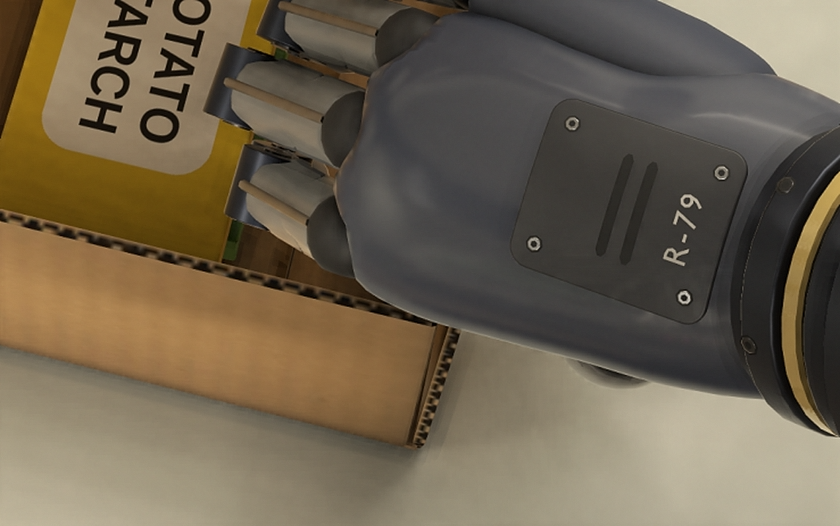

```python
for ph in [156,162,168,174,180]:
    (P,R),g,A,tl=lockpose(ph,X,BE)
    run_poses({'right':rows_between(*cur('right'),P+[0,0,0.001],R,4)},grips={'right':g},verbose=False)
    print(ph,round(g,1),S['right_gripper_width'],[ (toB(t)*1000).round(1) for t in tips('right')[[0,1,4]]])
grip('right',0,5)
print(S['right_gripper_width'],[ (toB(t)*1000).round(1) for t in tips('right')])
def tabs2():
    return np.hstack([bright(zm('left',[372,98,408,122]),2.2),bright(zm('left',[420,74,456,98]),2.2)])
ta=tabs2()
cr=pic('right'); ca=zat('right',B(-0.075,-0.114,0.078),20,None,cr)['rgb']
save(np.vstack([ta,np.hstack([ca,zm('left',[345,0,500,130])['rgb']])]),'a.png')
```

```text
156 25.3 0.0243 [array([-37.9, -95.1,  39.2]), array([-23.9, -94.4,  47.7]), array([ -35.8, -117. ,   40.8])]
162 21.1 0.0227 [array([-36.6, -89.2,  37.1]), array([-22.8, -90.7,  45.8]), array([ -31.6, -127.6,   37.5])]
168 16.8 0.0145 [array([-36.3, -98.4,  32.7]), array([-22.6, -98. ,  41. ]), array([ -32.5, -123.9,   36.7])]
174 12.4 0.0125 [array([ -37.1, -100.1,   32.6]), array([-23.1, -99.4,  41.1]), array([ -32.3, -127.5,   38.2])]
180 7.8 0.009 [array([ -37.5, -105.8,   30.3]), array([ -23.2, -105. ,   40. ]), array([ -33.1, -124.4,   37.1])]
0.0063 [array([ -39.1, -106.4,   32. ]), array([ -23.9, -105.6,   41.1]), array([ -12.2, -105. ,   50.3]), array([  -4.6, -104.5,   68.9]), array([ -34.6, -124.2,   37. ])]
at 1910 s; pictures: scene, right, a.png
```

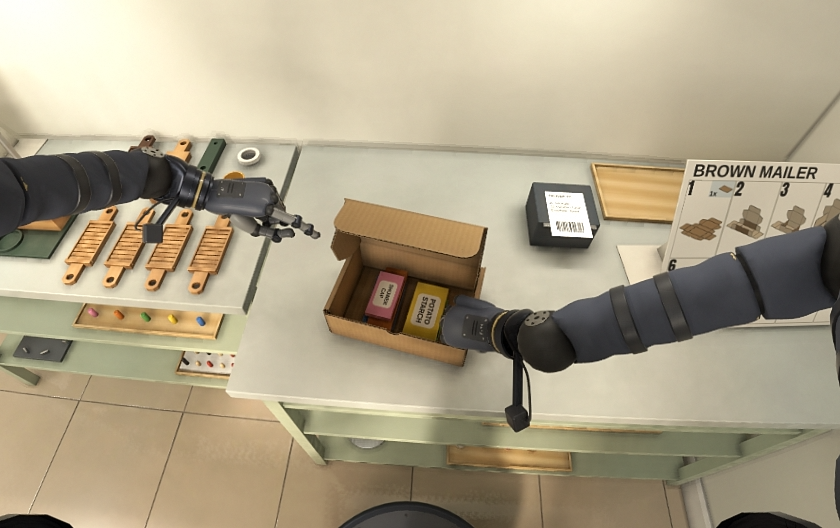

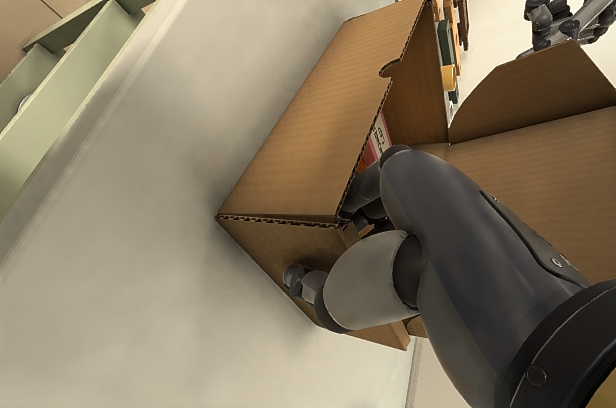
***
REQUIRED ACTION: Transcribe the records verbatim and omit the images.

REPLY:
```python
for ph in [156,162,168,174,180]:
    (P,R),g,A,tl=lockpose(ph,X,BE)
    run_poses({'right':rows_between(*cur('right'),P+[0,0,0.001],R,4)},grips={'right':g},verbose=False)
    print(ph,round(g,1),S['right_gripper_width'],[ (toB(t)*1000).round(1) for t in tips('right')[[0,1,4]]])
grip('right',0,5)
print(S['right_gripper_width'],[ (toB(t)*1000).round(1) for t in tips('right')])
def tabs2():
    return np.hstack([bright(zm('left',[372,98,408,122]),2.2),bright(zm('left',[420,74,456,98]),2.2)])
ta=tabs2()
cr=pic('right'); ca=zat('right',B(-0.075,-0.114,0.078),20,None,cr)['rgb']
save(np.vstack([ta,np.hstack([ca,zm('left',[345,0,500,130])['rgb']])]),'a.png')
```

```text
156 25.3 0.0243 [array([-37.9, -95.1,  39.2]), array([-23.9, -94.4,  47.7]), array([ -35.8, -117. ,   40.8])]
162 21.1 0.0227 [array([-36.6, -89.2,  37.1]), array([-22.8, -90.7,  45.8]), array([ -31.6, -127.6,   37.5])]
168 16.8 0.0145 [array([-36.3, -98.4,  32.7]), array([-22.6, -98. ,  41. ]), array([ -32.5, -123.9,   36.7])]
174 12.4 0.0125 [array([ -37.1, -100.1,   32.6]), array([-23.1, -99.4,  41.1]), array([ -32.3, -127.5,   38.2])]
180 7.8 0.009 [array([ -37.5, -105.8,   30.3]), array([ -23.2, -105. ,   40. ]), array([ -33.1, -124.4,   37.1])]
0.0063 [array([ -39.1, -106.4,   32. ]), array([ -23.9, -105.6,   41.1]), array([ -12.2, -105. ,   50.3]), array([  -4.6, -104.5,   68.9]), array([ -34.6, -124.2,   37. ])]
at 1910 s; pictures: scene, right, a.png
```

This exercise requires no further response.